In this video, not previously available online but licensed by BuzzFeed from a Boston television station, the future president speaks at a 1991 campus protest organized to demand tenure for minority and female law professors.
It was perhaps Barack Obama's most intense immersion in the charged campus racial politics of the late 1980s and early 1990s: As President of the Harvard Law Review in the spring of his final year there, 1991, he aligned himself with Professor Derrick Bell's dramatic protest for diversity on the faculty of Harvard Law School.
Bell was the first black tenured professor at the school, and a pioneer of "critical race theory," which insisted, controversially, on reading issues of race and power into legal scholarship. His protest that spring was occasioned by Harvard's denial of tenure to a black woman professor, Regina Austin, at a time when only three of the law school's professors were black and only five women. He told Harvard he would take a leave of absence — a kind of academic strike — "until a woman of color is offered and accepted a tenured position on this faculty," and he launched a hunger strike to dramatize his point.
Obama was a major figure on campus, the first black president of the Law Review.
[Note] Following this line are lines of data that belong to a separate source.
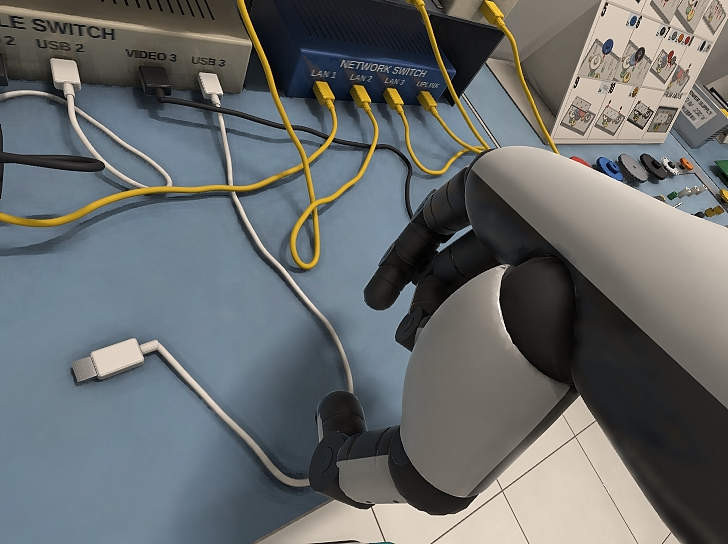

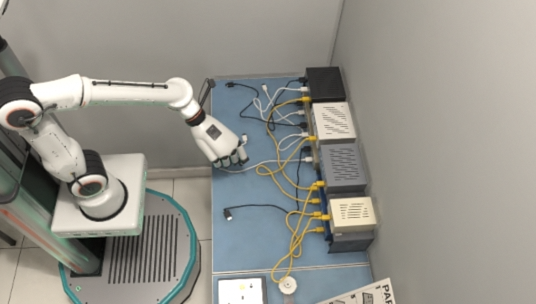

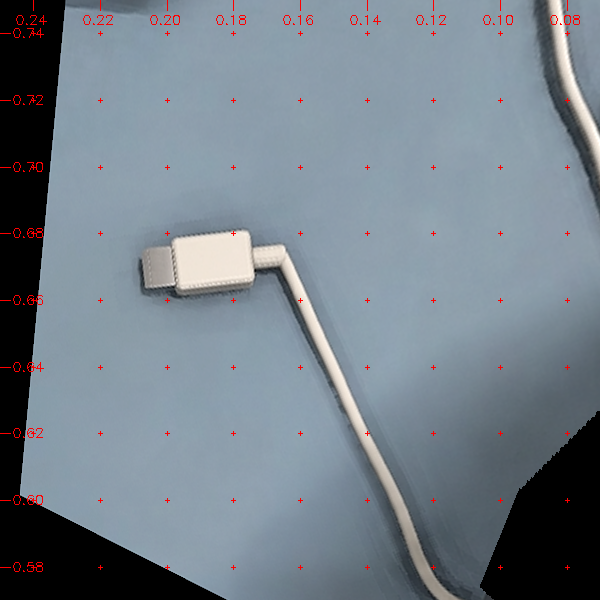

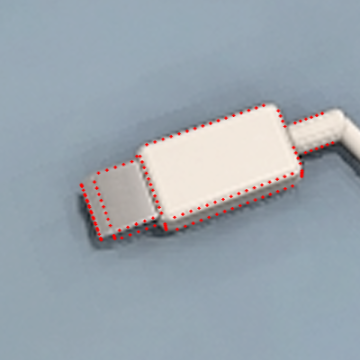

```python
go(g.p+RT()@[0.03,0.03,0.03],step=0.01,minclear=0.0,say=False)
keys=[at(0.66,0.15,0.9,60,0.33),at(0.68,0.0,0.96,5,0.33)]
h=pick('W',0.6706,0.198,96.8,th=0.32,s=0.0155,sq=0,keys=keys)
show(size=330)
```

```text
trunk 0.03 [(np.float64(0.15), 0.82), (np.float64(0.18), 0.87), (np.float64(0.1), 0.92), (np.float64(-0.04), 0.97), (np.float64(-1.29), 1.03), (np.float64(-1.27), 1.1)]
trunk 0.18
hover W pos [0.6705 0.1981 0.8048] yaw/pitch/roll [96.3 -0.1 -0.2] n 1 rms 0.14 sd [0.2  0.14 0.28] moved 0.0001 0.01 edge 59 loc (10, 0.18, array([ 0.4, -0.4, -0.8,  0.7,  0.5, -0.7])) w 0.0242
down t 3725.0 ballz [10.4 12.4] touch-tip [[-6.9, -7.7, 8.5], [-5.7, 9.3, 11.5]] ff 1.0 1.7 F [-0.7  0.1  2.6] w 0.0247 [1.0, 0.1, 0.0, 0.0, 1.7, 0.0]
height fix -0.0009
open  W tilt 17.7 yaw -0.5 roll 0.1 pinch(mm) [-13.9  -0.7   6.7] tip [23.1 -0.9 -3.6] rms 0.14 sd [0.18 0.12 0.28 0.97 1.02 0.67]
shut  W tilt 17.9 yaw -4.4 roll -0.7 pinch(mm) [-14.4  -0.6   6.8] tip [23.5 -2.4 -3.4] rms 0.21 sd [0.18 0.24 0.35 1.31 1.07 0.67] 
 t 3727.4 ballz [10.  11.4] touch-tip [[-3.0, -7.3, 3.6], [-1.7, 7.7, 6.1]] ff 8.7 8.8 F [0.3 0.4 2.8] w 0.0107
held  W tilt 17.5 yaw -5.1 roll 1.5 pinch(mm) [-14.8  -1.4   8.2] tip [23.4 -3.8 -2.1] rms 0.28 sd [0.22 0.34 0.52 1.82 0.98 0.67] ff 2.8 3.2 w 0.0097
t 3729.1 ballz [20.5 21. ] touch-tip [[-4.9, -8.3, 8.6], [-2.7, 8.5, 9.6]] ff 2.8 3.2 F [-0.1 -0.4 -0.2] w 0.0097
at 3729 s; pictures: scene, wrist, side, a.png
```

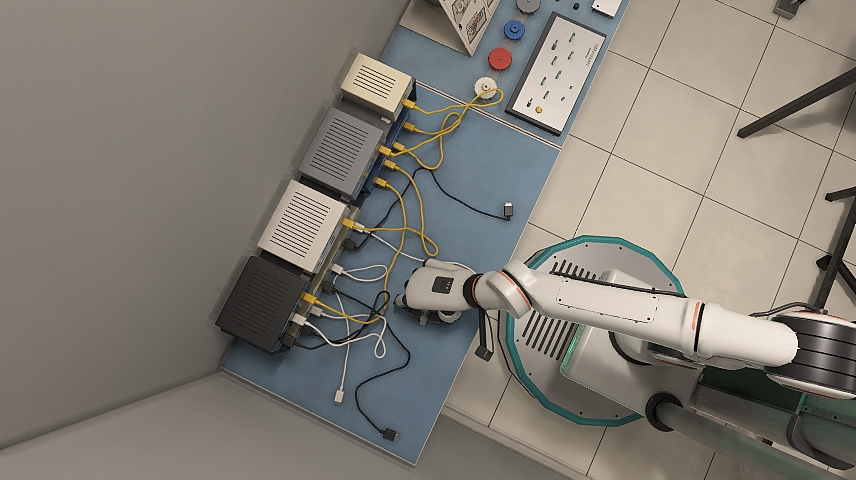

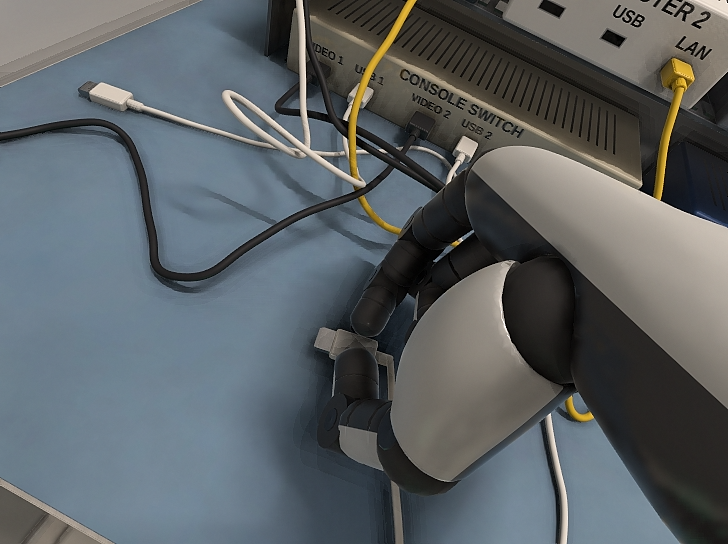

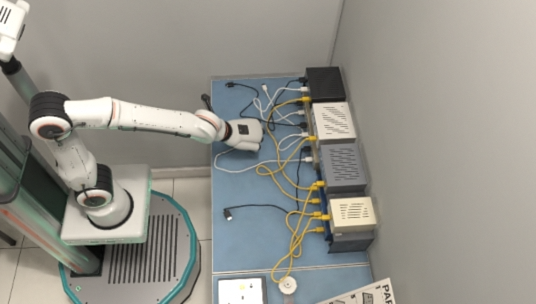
Some friends, in a prescient joke, just referred to him as "the first black president." He had a reputation as a conciliatory figure, not a confrontational one like Bell.
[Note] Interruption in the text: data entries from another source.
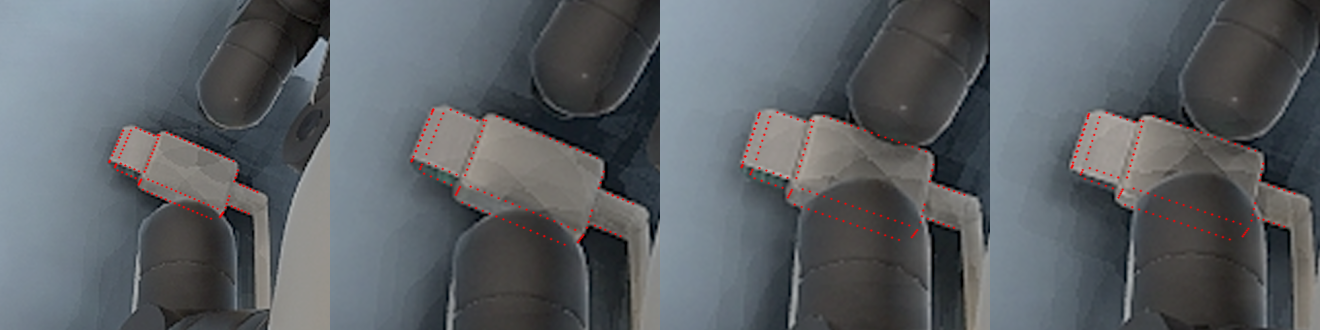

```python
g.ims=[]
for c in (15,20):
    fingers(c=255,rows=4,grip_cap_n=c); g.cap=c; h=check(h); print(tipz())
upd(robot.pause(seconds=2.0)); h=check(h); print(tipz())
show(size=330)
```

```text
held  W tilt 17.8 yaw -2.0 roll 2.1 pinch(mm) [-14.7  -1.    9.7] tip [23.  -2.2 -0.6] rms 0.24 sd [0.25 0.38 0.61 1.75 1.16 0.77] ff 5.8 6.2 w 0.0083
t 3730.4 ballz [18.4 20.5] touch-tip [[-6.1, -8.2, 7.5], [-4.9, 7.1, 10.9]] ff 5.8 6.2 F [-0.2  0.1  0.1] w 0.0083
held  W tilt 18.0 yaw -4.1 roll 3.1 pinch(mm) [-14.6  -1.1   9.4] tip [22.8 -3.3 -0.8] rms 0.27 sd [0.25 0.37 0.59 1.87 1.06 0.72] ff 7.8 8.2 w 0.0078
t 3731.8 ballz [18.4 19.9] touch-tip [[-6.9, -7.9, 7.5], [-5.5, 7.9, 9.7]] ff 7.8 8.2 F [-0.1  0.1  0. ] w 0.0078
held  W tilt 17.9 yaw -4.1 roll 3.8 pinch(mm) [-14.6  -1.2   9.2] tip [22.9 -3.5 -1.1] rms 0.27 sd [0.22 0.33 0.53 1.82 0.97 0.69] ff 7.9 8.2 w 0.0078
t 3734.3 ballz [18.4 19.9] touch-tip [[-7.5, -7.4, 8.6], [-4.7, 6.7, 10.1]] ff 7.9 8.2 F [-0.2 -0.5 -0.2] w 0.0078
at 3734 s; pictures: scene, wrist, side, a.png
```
""How Obama would react to Derrick Bell's protest was a matter of some interest," New Yorker editor David Remnick wrote in his exploration of Obama and race, The Bridge.
It was a situation in which clear lines had been drawn, and Obama sided with Bell. In a speech before the law school's Harkness Commons — and sounding very much like his future presidential self — he described Bell as "the Rosa Parks of legal education."
In video, licensed by Buzzfeed from the WGBH Boston television station's Media Library and Archives, now available online at BuzzFeed in it's entirety, Obama praised the "excellence of his scholarship."